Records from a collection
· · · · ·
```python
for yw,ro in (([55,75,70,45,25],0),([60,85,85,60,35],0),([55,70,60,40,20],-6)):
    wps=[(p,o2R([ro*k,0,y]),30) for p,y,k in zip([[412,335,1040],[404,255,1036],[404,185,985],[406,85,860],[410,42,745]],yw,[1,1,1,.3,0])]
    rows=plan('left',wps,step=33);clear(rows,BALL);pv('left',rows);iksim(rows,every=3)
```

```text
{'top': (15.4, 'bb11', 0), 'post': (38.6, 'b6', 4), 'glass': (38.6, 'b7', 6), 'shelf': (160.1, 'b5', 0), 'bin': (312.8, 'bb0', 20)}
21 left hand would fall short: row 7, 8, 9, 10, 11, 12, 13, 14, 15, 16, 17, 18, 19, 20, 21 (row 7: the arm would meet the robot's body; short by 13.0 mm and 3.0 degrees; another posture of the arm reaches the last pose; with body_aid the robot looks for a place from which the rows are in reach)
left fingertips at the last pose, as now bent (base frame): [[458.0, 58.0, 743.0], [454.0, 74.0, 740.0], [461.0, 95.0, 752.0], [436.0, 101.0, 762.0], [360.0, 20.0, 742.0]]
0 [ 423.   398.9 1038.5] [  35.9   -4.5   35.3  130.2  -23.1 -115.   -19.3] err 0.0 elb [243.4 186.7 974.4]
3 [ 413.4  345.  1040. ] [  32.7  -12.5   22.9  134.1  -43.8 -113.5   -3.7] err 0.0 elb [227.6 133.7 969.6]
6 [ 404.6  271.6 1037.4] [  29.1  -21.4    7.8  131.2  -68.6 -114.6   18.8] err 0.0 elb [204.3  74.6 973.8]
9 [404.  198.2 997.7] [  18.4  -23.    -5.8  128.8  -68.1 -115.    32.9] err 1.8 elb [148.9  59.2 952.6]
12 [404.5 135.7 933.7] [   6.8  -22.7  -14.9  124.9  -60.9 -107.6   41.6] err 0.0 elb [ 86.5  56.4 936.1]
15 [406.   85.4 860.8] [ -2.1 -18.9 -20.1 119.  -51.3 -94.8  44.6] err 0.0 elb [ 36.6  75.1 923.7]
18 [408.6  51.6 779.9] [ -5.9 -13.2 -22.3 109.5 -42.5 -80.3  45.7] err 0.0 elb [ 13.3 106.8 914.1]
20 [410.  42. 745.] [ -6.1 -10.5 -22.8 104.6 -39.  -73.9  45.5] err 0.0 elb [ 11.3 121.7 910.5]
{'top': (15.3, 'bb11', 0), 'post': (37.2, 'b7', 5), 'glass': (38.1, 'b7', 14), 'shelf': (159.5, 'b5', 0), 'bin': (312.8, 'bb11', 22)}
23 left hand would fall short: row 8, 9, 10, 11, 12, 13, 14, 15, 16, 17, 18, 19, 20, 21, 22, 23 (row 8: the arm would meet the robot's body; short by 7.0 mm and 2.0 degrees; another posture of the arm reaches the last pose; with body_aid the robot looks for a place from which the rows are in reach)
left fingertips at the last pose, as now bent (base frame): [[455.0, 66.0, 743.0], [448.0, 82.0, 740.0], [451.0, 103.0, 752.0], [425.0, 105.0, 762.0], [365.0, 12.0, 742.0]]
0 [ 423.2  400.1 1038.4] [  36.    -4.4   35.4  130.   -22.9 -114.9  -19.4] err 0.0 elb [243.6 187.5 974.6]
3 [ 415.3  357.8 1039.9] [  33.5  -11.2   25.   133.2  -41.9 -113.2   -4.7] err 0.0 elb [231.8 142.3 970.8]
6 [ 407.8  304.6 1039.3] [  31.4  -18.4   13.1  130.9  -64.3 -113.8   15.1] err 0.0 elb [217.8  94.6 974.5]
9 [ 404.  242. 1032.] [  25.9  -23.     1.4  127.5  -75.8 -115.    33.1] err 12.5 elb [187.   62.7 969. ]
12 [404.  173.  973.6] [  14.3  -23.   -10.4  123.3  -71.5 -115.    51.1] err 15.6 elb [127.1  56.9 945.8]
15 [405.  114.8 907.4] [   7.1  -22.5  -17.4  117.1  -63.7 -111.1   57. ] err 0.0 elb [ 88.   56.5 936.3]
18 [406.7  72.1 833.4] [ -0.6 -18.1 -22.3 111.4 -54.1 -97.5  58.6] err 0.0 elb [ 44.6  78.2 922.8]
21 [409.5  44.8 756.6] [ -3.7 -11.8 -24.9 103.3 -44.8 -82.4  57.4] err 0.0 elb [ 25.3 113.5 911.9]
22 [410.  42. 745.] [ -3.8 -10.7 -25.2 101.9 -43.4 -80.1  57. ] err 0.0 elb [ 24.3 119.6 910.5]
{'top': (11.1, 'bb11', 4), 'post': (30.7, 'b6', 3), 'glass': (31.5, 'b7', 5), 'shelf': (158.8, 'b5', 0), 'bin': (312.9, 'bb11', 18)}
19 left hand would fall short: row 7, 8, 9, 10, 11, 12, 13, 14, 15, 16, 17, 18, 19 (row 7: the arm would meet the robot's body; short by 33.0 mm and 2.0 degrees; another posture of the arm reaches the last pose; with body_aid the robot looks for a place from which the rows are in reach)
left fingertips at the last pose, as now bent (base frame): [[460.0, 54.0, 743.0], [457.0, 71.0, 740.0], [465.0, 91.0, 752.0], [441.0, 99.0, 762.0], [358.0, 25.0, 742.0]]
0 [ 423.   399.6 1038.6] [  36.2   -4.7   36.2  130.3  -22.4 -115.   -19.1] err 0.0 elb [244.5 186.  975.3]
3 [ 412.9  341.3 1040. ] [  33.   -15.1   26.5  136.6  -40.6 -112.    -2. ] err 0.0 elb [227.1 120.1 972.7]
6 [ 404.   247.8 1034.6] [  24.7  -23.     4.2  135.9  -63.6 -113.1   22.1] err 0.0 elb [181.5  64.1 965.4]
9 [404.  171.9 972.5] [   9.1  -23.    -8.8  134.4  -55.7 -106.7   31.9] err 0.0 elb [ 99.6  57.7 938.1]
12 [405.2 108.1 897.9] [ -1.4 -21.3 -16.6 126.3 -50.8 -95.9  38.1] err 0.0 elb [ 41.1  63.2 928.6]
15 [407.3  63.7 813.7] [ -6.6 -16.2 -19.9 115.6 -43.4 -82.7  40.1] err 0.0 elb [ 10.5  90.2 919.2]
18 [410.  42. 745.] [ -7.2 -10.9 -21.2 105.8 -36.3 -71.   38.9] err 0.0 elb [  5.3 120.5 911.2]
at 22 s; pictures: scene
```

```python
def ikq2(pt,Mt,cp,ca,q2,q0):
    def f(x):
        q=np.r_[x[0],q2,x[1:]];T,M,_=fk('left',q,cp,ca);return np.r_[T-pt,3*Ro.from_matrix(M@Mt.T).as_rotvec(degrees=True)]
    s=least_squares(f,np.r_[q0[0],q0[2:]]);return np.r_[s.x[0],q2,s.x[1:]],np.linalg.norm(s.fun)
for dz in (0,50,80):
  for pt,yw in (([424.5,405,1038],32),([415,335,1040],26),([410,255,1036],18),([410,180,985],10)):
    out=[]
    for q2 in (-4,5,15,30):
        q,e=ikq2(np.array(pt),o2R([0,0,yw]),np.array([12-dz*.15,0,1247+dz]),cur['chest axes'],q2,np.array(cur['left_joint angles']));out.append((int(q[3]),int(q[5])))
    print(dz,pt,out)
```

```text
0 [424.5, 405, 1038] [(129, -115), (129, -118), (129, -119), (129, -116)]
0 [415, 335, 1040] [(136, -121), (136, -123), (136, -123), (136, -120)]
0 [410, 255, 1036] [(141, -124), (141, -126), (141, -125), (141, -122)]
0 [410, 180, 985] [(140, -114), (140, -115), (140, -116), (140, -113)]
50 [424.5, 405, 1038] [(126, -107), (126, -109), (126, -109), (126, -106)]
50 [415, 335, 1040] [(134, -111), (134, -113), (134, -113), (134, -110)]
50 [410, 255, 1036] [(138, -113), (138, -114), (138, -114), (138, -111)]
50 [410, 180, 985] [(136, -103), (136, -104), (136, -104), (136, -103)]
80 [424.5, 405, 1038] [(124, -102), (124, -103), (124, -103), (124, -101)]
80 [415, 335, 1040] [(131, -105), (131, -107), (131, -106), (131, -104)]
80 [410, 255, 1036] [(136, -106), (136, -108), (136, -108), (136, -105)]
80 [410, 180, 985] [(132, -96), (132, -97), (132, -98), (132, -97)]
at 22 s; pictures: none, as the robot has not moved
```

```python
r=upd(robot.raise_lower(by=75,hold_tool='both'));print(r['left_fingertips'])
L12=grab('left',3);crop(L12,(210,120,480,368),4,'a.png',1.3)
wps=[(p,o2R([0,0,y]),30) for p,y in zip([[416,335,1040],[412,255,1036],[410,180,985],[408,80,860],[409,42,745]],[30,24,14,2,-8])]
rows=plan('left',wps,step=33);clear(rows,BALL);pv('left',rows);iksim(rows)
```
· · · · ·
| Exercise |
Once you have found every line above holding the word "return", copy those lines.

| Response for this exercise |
        q=np.r_[x[0],q2,x[1:]];T,M,_=fk('left',q,cp,ca);return np.r_[T-pt,3*Ro.from_matrix(M@Mt.T).as_rotvec(degrees=True)]
    s=least_squares(f,np.r_[q0[0],q0[2:]]);return np.r_[s.x[0],q2,s.x[1:]],np.linalg.norm(s.fun)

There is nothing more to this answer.